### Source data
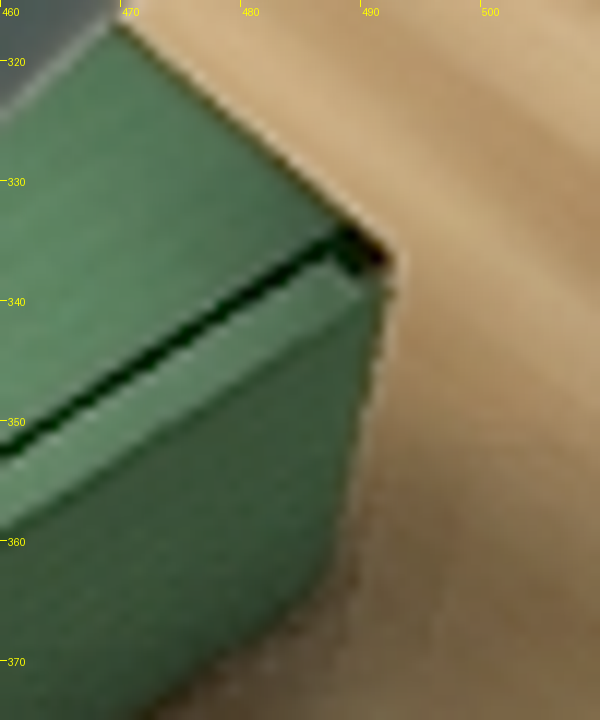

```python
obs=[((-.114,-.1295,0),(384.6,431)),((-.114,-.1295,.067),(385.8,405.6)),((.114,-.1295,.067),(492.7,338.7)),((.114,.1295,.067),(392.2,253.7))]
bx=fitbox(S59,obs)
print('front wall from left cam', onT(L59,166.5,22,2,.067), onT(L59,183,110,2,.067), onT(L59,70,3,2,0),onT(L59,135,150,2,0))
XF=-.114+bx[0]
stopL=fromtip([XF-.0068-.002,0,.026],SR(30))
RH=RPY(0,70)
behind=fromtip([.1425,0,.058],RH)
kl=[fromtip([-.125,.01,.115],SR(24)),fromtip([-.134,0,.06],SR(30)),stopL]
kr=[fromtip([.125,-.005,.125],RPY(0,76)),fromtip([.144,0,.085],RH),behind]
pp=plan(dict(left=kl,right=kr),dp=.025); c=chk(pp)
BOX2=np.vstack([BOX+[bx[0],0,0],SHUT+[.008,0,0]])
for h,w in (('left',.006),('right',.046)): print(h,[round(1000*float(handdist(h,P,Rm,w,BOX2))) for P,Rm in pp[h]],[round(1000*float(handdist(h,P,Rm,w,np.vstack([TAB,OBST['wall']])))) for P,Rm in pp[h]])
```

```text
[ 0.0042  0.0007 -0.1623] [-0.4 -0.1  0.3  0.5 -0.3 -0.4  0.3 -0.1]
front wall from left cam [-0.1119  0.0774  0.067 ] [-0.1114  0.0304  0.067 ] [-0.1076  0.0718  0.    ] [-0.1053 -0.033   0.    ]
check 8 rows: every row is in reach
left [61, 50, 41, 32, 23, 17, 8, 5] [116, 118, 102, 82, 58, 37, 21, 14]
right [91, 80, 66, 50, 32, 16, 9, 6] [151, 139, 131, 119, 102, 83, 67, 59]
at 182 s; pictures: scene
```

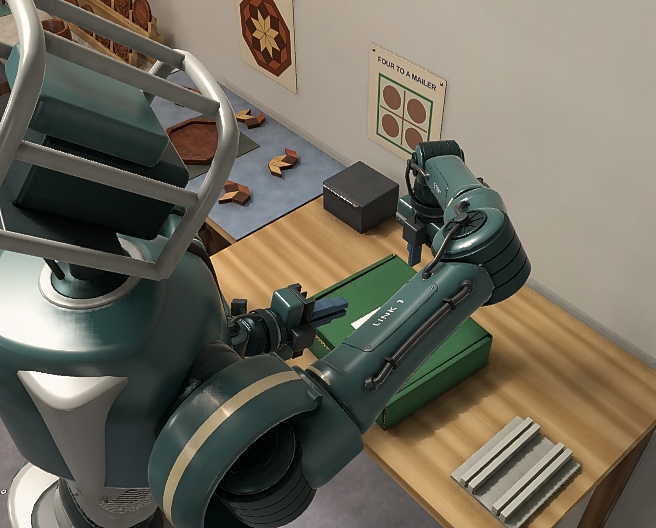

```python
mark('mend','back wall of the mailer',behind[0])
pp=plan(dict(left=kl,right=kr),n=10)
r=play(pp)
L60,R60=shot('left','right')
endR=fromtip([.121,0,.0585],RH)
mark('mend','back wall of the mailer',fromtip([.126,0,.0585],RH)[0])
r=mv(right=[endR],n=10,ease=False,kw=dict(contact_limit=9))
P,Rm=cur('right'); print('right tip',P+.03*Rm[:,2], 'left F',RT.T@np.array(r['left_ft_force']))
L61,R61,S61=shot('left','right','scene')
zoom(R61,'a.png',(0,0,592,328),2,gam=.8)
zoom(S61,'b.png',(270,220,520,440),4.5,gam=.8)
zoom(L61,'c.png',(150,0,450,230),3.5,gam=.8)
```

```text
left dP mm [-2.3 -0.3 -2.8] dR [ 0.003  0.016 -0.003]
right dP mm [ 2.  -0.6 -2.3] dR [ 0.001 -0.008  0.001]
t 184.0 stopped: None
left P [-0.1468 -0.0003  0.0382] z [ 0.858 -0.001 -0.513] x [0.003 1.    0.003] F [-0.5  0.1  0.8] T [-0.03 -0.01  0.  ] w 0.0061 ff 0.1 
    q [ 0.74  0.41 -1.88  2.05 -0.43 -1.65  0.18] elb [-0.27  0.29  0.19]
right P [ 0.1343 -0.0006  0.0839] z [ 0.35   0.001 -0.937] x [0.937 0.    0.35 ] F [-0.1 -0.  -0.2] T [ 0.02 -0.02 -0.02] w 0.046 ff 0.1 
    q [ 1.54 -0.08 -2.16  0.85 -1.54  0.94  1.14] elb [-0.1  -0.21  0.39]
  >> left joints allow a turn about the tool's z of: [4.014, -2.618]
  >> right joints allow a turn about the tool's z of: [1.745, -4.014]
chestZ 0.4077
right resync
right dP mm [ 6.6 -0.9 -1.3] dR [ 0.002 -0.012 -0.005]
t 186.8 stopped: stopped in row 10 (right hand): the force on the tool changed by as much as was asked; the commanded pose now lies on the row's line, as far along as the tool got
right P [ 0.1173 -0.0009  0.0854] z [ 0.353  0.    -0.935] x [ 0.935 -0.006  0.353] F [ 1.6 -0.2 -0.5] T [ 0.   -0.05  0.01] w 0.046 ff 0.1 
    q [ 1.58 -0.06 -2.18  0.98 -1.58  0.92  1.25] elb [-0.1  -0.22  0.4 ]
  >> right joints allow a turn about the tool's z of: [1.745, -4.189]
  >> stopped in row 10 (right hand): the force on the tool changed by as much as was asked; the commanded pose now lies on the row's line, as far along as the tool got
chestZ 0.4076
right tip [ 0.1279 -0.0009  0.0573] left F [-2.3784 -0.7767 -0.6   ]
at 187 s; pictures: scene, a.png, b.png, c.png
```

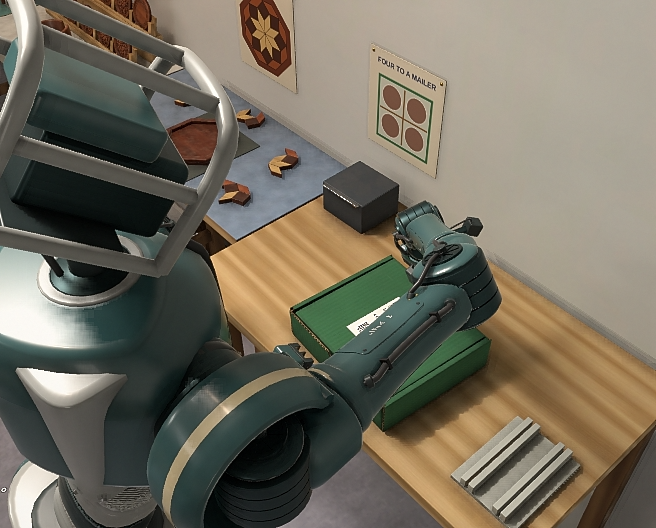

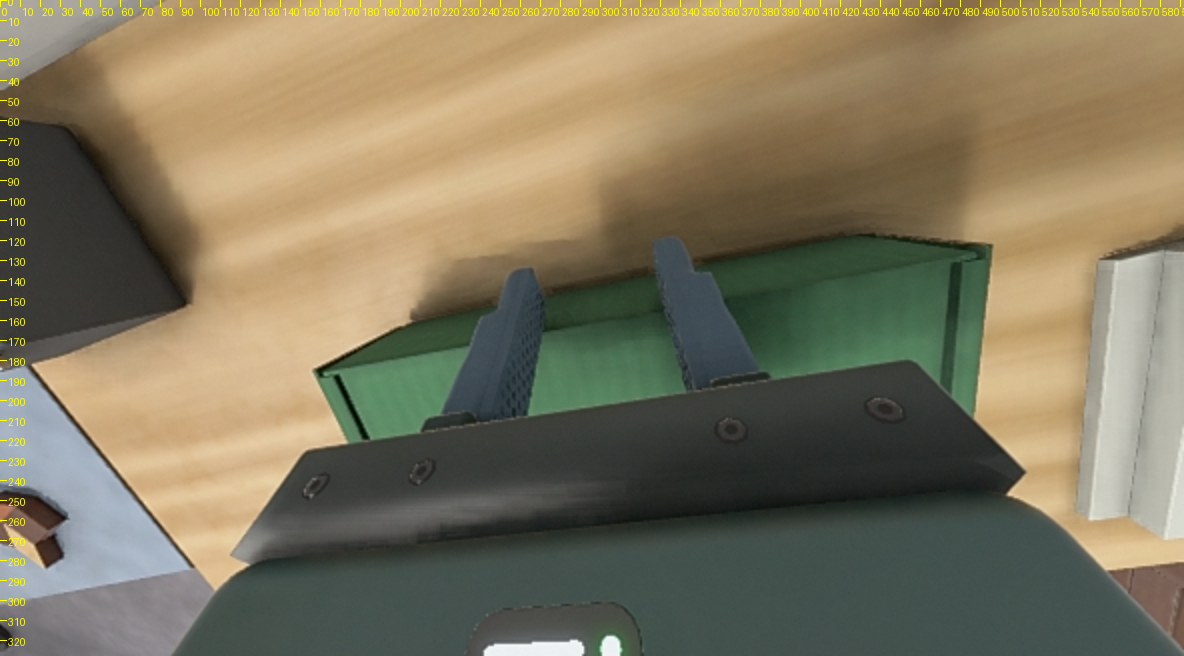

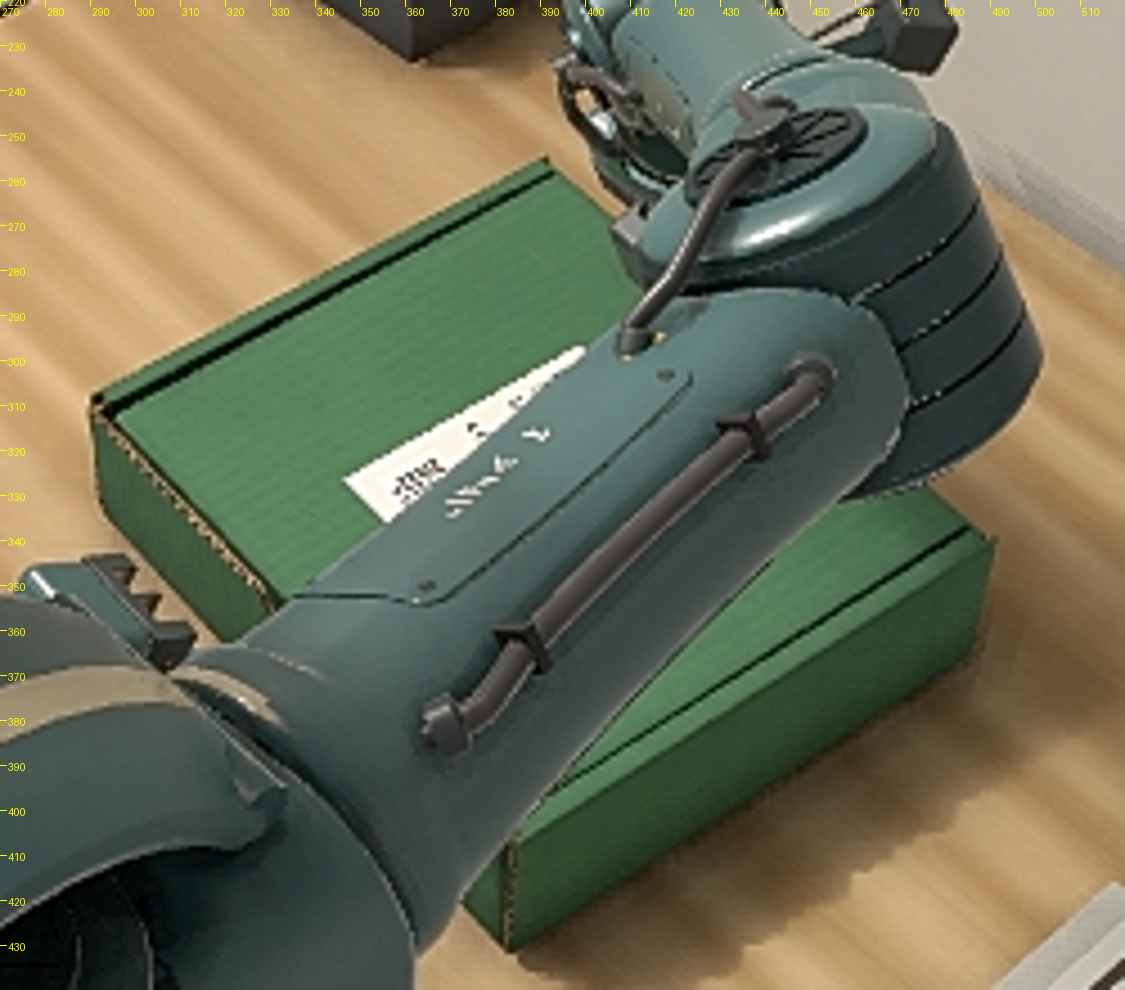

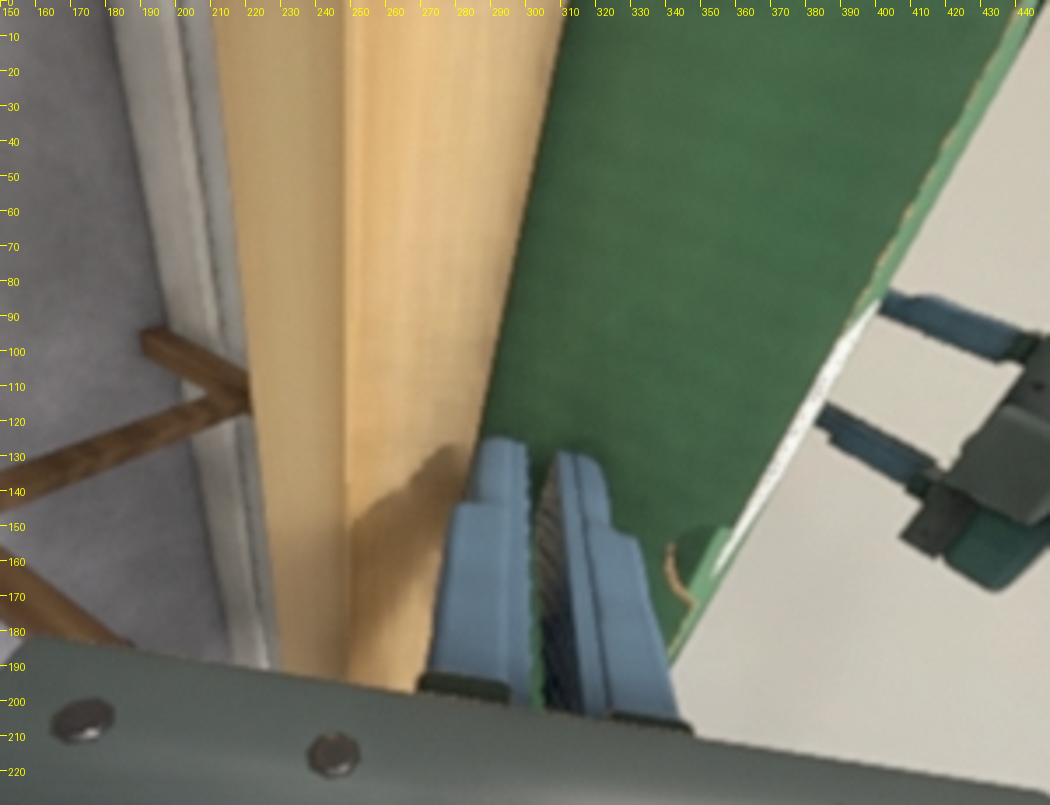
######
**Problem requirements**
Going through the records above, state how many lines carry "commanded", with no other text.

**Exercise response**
2